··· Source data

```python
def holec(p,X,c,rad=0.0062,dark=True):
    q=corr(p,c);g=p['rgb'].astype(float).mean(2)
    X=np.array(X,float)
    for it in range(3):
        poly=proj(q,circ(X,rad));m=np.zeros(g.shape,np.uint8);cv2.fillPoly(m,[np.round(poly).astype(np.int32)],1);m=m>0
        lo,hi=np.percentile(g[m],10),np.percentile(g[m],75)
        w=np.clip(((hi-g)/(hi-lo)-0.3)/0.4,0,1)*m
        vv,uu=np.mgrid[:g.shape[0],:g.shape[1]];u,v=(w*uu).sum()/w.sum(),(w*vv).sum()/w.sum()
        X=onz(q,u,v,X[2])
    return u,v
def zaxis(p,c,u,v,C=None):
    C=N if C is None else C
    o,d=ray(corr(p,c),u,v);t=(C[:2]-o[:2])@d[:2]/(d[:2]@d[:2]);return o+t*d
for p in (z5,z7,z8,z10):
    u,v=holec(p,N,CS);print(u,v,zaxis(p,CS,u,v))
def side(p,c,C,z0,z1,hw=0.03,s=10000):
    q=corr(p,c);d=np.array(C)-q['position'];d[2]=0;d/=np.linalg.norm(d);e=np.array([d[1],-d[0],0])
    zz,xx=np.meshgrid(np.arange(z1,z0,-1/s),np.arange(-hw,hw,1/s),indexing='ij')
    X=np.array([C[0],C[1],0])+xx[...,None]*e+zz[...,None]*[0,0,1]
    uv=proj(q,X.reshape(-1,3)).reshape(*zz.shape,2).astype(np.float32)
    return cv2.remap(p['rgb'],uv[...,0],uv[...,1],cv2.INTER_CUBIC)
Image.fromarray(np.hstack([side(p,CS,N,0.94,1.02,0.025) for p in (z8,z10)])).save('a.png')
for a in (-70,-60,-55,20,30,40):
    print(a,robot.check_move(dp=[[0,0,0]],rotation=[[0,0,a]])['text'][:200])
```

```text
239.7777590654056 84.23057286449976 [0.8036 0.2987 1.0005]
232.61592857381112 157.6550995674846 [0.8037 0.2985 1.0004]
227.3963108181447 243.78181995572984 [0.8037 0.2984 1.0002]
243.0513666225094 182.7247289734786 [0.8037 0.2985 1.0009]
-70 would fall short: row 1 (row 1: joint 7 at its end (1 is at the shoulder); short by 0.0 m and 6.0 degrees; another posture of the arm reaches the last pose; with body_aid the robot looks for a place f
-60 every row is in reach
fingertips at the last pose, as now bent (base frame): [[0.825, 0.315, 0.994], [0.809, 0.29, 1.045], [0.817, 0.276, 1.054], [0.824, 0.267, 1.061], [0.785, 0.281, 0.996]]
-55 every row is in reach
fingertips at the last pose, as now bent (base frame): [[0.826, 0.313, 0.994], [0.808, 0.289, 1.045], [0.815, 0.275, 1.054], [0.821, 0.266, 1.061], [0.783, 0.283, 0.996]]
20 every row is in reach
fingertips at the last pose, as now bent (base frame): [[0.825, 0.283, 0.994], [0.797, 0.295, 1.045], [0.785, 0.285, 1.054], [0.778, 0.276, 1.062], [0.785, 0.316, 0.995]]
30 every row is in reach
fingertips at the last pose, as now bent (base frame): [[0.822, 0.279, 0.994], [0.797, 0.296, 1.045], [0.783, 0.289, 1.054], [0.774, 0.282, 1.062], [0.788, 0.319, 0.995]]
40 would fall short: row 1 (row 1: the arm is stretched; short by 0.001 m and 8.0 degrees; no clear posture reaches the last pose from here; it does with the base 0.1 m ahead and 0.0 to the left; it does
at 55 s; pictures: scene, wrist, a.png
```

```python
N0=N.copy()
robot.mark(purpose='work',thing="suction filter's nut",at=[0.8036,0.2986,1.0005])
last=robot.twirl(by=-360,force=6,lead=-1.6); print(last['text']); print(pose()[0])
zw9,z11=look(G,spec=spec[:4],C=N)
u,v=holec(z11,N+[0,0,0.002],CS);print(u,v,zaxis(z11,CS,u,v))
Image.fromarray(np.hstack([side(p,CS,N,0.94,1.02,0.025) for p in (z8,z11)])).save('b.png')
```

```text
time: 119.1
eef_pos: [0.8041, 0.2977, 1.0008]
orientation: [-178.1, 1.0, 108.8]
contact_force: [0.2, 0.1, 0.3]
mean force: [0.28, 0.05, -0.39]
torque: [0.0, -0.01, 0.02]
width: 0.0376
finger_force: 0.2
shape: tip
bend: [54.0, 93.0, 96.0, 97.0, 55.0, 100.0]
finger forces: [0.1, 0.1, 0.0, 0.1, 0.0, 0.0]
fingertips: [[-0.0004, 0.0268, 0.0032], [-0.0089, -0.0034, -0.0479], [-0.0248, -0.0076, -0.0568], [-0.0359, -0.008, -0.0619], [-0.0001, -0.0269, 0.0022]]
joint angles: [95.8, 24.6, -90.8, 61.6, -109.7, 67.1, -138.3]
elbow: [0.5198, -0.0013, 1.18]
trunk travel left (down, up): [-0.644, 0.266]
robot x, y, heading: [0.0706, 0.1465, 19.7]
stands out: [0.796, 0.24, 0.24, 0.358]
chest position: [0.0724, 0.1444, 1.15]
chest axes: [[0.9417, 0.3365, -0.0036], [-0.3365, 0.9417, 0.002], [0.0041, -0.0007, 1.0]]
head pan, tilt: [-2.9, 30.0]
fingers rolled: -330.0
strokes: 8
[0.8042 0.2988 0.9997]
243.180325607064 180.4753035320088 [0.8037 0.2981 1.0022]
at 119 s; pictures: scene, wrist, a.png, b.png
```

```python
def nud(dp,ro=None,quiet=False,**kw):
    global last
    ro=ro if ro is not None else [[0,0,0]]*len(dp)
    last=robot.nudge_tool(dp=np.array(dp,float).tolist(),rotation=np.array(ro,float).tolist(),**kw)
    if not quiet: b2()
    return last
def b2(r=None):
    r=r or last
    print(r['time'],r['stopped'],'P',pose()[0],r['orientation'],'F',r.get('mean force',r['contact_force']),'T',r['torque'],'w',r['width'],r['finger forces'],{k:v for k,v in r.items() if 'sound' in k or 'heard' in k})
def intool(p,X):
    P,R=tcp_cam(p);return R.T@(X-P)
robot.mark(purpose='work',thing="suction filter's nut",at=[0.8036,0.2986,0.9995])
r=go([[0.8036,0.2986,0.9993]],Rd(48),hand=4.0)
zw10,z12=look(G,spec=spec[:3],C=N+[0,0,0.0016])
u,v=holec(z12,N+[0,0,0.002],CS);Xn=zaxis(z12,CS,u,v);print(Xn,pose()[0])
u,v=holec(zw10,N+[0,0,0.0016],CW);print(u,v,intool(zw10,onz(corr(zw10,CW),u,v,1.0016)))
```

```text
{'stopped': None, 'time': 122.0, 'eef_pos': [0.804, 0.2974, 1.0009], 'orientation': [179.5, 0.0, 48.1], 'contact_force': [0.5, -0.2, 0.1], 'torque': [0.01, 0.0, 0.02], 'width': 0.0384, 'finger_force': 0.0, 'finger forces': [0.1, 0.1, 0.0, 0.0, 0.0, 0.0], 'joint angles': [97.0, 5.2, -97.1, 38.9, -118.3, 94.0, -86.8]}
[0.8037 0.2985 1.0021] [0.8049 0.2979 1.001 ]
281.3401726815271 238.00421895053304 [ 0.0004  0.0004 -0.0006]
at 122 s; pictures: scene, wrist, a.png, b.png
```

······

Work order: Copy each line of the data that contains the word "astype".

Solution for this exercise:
    q=corr(p,c);g=p['rgb'].astype(float).mean(2)
        poly=proj(q,circ(X,rad));m=np.zeros(g.shape,np.uint8);cv2.fillPoly(m,[np.round(poly).astype(np.int32)],1);m=m>0
    uv=proj(q,X.reshape(-1,3)).reshape(*zz.shape,2).astype(np.float32)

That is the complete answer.